Social media is one of the primary means people have to communicate with each other. With the use of mobile devices, more messages are sent and statuses are posted than at any point in history. A great deal of this content is productive. It consists of individuals expressing themselves and pushing their ideas out to the masses. At the same time, there’s a great deal of misinformation being passed off as fact and hatred being spewed that’s so potent it would make your head spin.

Each social networking website has a system people can use to report content they find offensive. Many times, these systems work like a charm and offensive content is quickly stricken from the record. Other times, content is allowed to stand, even if someone makes a dedicated effort to report it on multiple occasions. The amount of content streaming from social media is so massive that it’s no wonder these websites have a hard time staying ahead of the worst of it.

Cyberbullying has led to an enormous amount of suicides in the LGBT community. People come out of the woodwork to post homophobic or transphobic content in droves. When Caitlyn Jenner introduced herself to the world, Twitter was crowded with so many terrible comments that it had a hard time updating to keep up with the new ones coming in. Nobody has publicly condemned these reprehensible comments and Twitter seems to not want to do anything about them either.

Freedom of speech is a right that nobody should mess with. We should all have the opportunity to say what we want when we want to say it. Twitter is a private organization that hosts a service that allows people to use it for free. If they were to clamp down on these horrendous comments, they would be well within their right to do so. Eliminating these comments from the social media landscape would not affect a large majority of what people post on a daily basis.

Certain websites have filters in place that block people from using particular words. In the event that someone decides to use them, they’re either prevented from doing so or the words are scrambled in a way where nobody can decipher them. Why can’t this kind of filter be put in place on social networking websites? Following the implementation of a filter, there would be some outrage, but it would almost certainly die down.

The people who would throw their arms up in disgust at the introduction of content filters on social networking websites would be the people for which the filters were intended. Their presence on these websites is a poison social media companies have no interest in curing. They would rather pretend that their community is doing a good job of doing their policing for them. A filter would pick up all the content that would have normally gone unreported or fallen through the cracks.

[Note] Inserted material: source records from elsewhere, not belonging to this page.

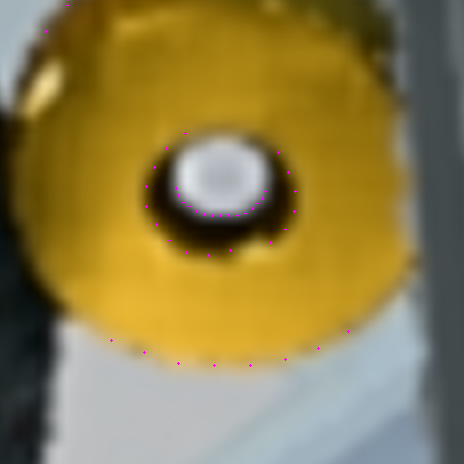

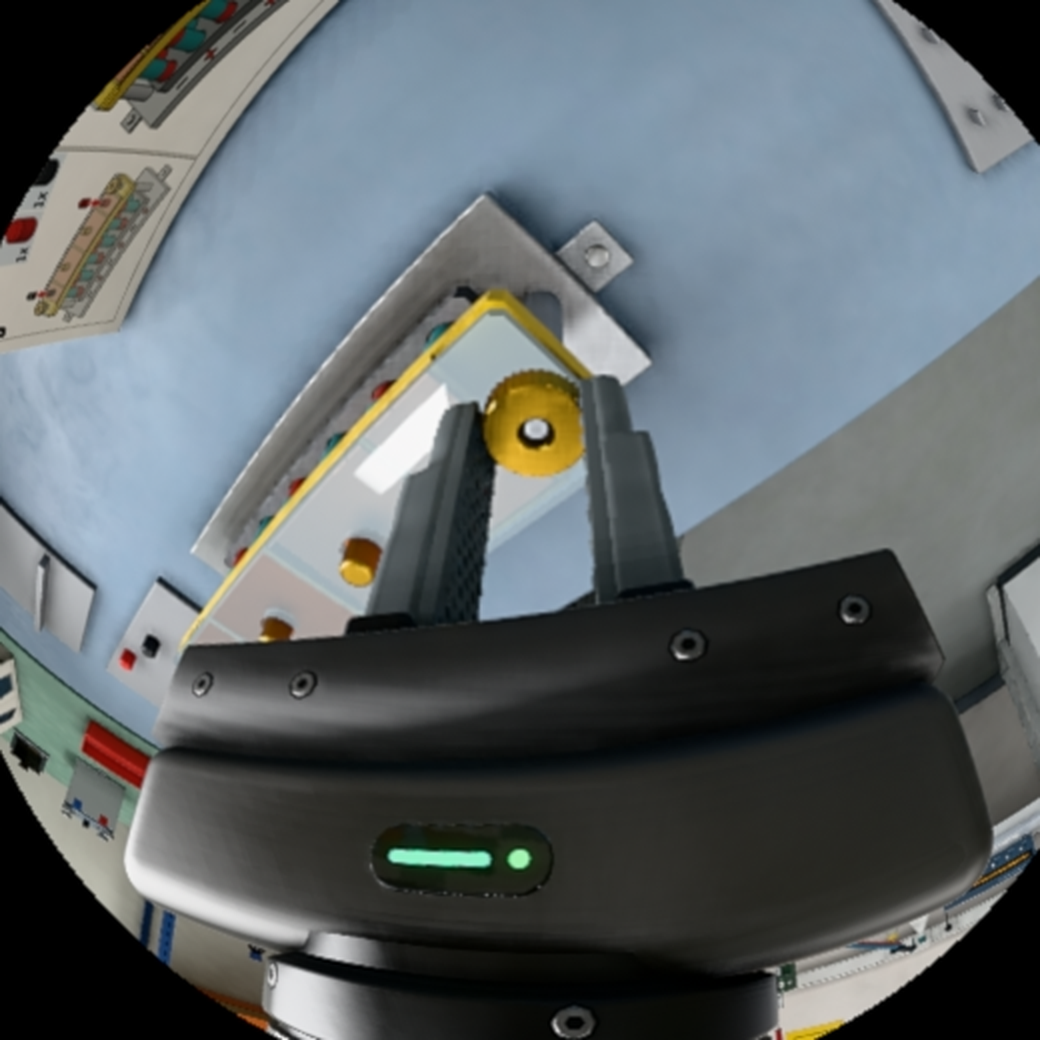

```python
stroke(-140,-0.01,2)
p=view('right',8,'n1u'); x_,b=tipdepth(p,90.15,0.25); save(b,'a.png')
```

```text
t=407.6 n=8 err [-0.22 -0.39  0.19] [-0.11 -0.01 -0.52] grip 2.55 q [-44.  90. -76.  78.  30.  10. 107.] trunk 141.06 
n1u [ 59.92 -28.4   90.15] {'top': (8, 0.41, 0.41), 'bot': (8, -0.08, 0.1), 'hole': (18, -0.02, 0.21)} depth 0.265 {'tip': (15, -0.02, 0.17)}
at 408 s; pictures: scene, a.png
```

Cleansing social media of nonsense and hatred would do nothing to eliminate the attitudes that lead to this content being created in the first place. It would do a great deal to prevent them from being perpetuated through social media. This change might seem inconsequential and unnecessary for some, but when the fact that social media content reverberates and has real life consequences, we have to look at this shift as a tremendously important development.

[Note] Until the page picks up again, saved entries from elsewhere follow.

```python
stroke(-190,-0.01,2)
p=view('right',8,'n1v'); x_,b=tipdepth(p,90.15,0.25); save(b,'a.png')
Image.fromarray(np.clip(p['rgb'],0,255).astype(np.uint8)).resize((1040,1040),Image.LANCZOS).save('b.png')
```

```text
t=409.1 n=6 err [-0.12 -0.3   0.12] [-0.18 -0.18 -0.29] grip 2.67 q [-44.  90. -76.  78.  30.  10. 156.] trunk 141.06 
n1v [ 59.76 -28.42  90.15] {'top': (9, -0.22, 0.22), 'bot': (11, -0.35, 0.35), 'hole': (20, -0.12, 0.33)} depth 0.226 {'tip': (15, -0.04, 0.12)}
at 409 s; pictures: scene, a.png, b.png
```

We cannot expect to change the minds of everyone. Some people might think that censoring anyone is splitting hairs and that there’s always going to be something that will offend someone. Perhaps they’re right. The idea of censorship is one that will have little support in most parts of the world.

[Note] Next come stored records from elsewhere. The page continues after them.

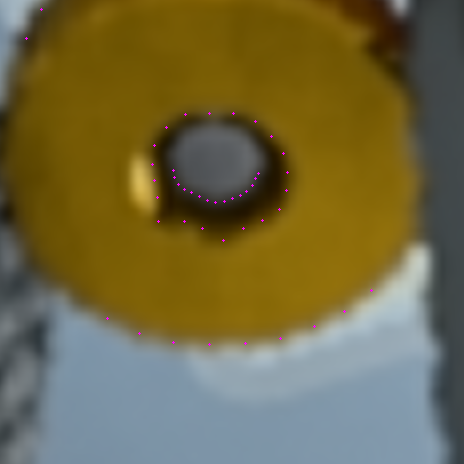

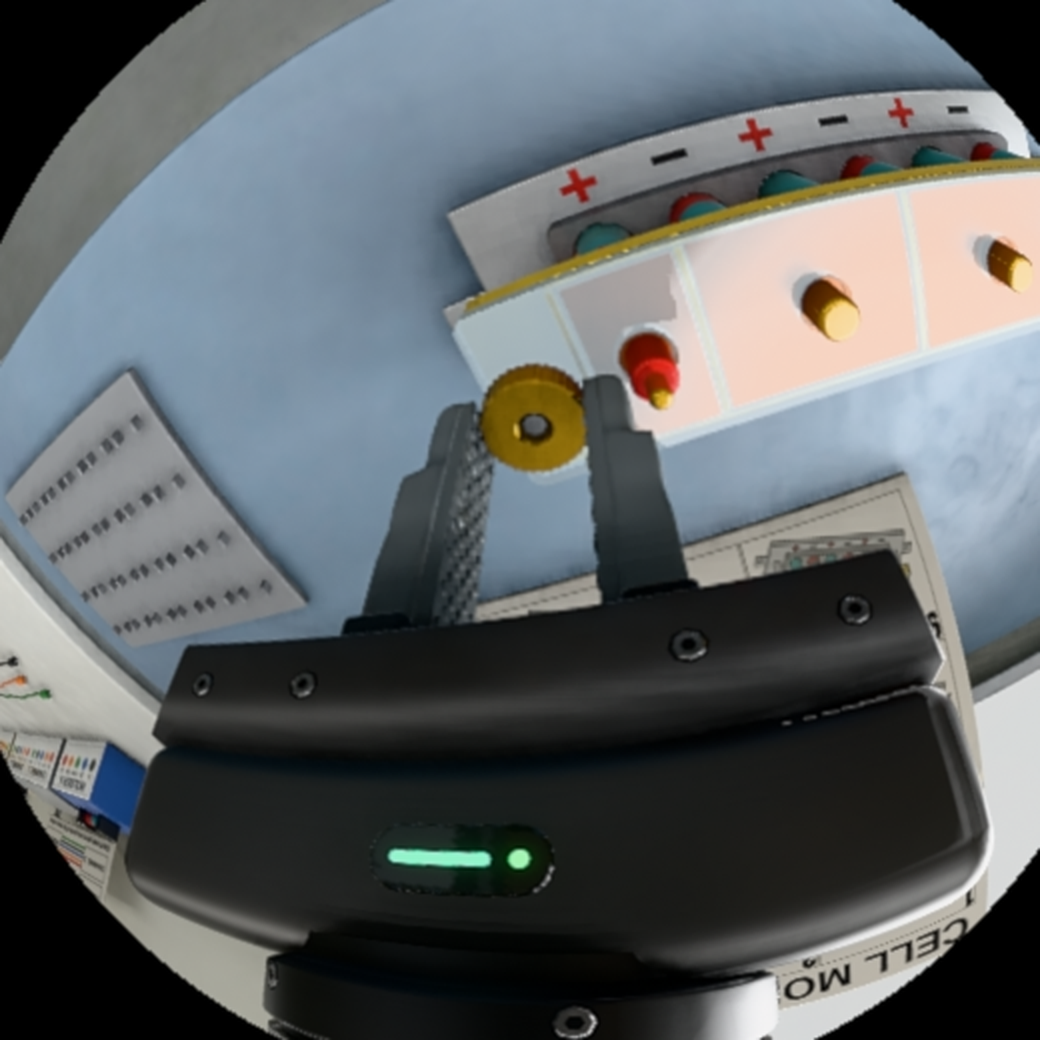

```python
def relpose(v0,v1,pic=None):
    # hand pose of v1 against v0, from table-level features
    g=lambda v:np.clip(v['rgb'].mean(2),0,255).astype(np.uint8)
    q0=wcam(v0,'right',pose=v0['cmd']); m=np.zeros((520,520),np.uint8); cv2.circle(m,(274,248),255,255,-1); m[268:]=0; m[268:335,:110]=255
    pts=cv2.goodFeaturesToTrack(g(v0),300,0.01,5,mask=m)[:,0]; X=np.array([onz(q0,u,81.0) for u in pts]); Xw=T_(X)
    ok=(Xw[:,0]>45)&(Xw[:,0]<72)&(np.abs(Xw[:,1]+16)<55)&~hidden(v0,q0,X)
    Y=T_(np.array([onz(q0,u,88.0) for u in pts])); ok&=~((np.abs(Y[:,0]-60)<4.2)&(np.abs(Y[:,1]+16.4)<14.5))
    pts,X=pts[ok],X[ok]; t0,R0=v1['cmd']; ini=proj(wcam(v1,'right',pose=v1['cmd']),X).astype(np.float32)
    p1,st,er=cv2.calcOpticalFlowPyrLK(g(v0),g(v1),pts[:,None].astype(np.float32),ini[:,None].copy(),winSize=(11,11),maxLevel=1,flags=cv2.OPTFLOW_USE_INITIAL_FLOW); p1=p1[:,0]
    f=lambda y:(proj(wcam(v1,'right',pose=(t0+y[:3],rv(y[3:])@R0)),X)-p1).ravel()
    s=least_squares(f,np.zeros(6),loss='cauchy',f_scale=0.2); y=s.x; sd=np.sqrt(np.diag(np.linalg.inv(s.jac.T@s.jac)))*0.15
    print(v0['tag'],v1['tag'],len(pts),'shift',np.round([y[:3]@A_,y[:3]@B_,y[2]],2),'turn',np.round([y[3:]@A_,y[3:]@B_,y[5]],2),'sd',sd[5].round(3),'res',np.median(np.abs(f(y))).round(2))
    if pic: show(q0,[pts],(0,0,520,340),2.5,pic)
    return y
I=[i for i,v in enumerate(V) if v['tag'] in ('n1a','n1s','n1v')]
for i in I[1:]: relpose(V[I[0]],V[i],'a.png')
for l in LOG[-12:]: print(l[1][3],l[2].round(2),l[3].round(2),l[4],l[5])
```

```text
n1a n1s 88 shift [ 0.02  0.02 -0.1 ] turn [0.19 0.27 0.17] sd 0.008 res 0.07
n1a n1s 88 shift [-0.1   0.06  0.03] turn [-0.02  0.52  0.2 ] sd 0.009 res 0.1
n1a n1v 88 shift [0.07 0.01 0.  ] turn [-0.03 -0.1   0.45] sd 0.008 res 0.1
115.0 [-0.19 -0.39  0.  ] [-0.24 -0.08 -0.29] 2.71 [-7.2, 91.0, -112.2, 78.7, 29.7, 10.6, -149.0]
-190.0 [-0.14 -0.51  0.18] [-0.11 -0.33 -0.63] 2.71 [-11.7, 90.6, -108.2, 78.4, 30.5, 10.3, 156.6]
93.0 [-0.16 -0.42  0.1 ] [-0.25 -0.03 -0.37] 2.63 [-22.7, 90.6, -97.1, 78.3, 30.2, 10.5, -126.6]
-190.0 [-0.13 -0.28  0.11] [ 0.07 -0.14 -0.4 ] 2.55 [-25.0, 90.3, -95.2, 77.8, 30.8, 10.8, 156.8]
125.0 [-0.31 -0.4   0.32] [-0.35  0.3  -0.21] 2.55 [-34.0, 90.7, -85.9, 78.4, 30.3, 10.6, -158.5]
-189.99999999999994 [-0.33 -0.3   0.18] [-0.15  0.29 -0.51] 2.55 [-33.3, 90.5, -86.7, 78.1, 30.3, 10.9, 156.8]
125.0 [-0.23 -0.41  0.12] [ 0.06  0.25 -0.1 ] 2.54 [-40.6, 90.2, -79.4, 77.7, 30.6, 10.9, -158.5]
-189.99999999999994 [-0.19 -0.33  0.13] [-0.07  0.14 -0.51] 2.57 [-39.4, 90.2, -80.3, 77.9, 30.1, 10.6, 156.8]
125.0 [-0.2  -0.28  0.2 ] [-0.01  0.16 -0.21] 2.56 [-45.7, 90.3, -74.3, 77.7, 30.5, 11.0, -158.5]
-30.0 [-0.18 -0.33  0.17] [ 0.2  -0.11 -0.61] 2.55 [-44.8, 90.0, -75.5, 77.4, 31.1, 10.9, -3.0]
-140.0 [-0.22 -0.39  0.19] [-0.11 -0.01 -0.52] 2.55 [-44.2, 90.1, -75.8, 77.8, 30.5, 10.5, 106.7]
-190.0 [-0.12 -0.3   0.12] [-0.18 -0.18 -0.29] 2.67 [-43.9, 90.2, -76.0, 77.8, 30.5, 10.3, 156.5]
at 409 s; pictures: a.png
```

The role that social media companies have in the public discourse is one that’s becoming bigger with each passing day. Defining this role is quite the undertaking. We must first determine what form we want this discourse to take. Once we have figured that out, we have to then decide what part each social media company should play. The social media companies themselves have to take it upon themselves to dissolve the undesirable parts of their service. They have to find a way to make their presence positive, no matter what it takes.